As of July 18, Oregon House Bill 2356 has passed both the House and Senate, and is now awaiting signature by the Governor. The bill establishes requirements under which a debt buyer or debt collector acting on a debt buyer’s behalf may bring legal action to collect a debt, details illegal practices, and specifies licensing requirements for debt buyers.
The full text of the bill can be seen here.
Regarding requirements to bring legal action in the collection of a debt, the bill establishes the following:
(1) A debt buyer that brings legal action to collect or brings legal action to attempt to collect purchased debt, or a debt collector that brings legal action on the debt buyer’s behalf, shall include in an initial pleading that begins the legal action:
(a) The original creditor’s name, written as the original creditor used the name in dealings with the debtor;
(b) The name, address and telephone number of the person that owns the debt and a statement as to whether the person is a debt buyer;
(c) The last four digits of the original creditor’s account number for the debt, if the original creditor’s account number for the debt had four or more digits;
(d) A detailed and itemized statement that shows:
(A) The amount the debtor last paid on the debt, if the debtor made a payment, and the date of the payment;
(B) The amount and date of the debtor’s last payment on the debt before the debtor defaulted or before the debt became charged-off debt, if the debtor made a payment;
(C) The balance due on the debt on the date on which the debt became charged-off debt;
(D) The amount and rate of interest, any fees and any charges that the original creditor imposed, if the debt buyer or debt collector knows the amount, rate, fee or charge;
(E) The amount and rate of interest, any fees and any charges that the debt buyer or any previous owner of the debt imposed, if the debt buyer or debt collector knows the amount, rate, fee or charge;
(F) The attorney fees the debt buyer or debt collector seeks, if the debt buyer or debt collector expects to recover attorney fees; and
(G) Any other fee, cost or charge the debt buyer seeks to recover; and
(e) The date on which the debt buyer purchased the debt.

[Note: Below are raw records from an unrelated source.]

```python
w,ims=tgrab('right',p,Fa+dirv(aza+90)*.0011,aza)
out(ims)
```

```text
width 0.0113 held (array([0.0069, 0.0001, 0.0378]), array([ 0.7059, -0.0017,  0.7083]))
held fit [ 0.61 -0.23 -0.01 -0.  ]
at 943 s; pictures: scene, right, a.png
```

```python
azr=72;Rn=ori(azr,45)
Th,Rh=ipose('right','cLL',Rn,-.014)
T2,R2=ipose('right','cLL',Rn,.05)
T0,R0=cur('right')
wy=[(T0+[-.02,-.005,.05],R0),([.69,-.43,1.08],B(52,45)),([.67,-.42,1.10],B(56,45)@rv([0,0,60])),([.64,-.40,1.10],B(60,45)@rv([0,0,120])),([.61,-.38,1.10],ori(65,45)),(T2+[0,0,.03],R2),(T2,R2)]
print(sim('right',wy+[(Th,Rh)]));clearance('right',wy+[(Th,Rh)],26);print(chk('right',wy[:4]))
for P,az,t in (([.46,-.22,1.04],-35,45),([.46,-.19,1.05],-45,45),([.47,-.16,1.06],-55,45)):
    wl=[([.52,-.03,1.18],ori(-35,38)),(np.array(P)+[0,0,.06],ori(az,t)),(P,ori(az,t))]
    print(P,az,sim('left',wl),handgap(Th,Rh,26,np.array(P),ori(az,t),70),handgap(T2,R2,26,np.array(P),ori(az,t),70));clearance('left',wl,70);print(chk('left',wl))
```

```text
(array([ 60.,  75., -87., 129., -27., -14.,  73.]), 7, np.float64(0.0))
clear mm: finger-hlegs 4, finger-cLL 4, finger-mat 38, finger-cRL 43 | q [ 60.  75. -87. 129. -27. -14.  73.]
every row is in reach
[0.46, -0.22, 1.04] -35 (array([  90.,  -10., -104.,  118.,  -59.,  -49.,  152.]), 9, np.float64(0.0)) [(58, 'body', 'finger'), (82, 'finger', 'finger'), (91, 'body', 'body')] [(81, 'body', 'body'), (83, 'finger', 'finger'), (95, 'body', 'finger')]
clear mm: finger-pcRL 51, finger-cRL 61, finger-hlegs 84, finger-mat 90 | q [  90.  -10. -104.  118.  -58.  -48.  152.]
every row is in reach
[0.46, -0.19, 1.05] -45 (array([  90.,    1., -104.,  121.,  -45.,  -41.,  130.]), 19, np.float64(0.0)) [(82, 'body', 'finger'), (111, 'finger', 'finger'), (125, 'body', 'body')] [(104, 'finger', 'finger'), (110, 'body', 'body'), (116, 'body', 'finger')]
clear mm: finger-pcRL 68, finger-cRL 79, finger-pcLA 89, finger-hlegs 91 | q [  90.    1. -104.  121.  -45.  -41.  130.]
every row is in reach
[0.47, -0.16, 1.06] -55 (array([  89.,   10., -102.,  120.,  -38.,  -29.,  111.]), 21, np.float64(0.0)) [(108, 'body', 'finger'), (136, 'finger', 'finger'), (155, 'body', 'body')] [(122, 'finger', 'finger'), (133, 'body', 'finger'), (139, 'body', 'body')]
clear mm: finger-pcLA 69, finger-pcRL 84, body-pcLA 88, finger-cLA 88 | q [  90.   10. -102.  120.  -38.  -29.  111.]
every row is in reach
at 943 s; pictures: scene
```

The bill provides a lengthy list of illegal practices -- including the following, fairly detailed, account relating to medical debt:
(q) Collects or attempts to collect any debt that the debt collector knows, or after exercising reasonable diligence would know, arises from medical expenses that qualify for reimbursement under the Oregon Health Plan or under Medicaid, except that:
(A) The debt collector does not engage in an unlawful collection practice if the debt collector can produce an affidavit or certificate from the original creditor that shows that the original creditor complied with Oregon Health Authority rules barring payments for services that Medicaid fee-for-service plans or contracted health care plans cover; and
(B) For purposes of this paragraph, a prepaid managed care health services organization, a coordinated care organization or a public body, as defined in ORS 174.109, or an agent or assignee of the organization or public body, is not a debt collector if the organization or public body seeks to collect a debt that arises under ORS 416.540.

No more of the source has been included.